While sorting through this social-network funnel has become an everyday battle to gleam useful content or information for me. Everyday it seems to get bigger and I am constantly looking to cut the time I spend searching for valuable information. This is where a funnel process helps.

If I could apply an overall funnel or class system to contacts based on their history of providing me with value it would help me to quickly indentify quality. How would this work? I am imagining an engine that aggregates all my social media into one spot.

From there an algorithm based on certain factors including history, real-life relation and inbound links would identify users, contributors, and influencers. These contacts would then be broken down into three buckets. For this blog lets call them levels one (most important) to three(least important). You could either sort these buckets individually or apply another set of algorithms to that content.
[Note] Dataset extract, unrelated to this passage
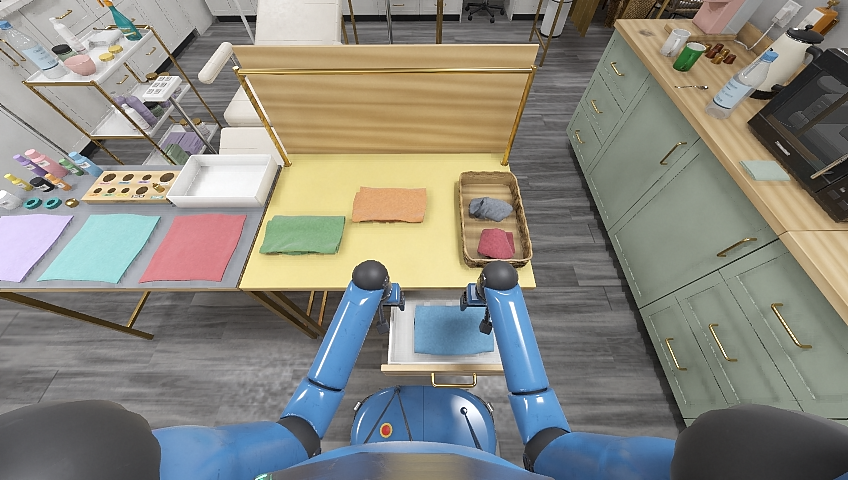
The next algorithm would then filter content by text-analysis for certain tags similar to Google Alerts. For instance, I would set socia-media as a tag and anytime a mention from a real friend or favorite blogger used social media online it would sort into a “social-media” bucket.

How are we to process all this content? As we progress into digital citizenry honing our filters to maximize utility across all platforms will become an overriding tool of workplace success. And quickly filtering content value will be the best weapon to have in your arsenal.

Facebook Notification Spam & The Emergence of a Model

Why are my so-called friends spamming me? I open my notifications in Facebook to find this monstrosity and it is only a portion of the tower! The really amazing thing is that most of these notifications come from the same 2 or 3 people. As I think conscientiously about my social connections managing them will become ever more important as I seek to filter the best data from this spam.

Which part of the importance filter are you? Our reputation economy is eroding quickly and I suggest you stay on the side of value. Needless notifications will only serve to invalidate your reputation and further erode your social networks trust. Its the essential “boy who cried wolf” model.

Think about the content you choose to disperse and make it useful to your network. We are all dealing with so much information and your reputation will be the defining factor of whether you wind up being a digital loudmouth or important addition to a network.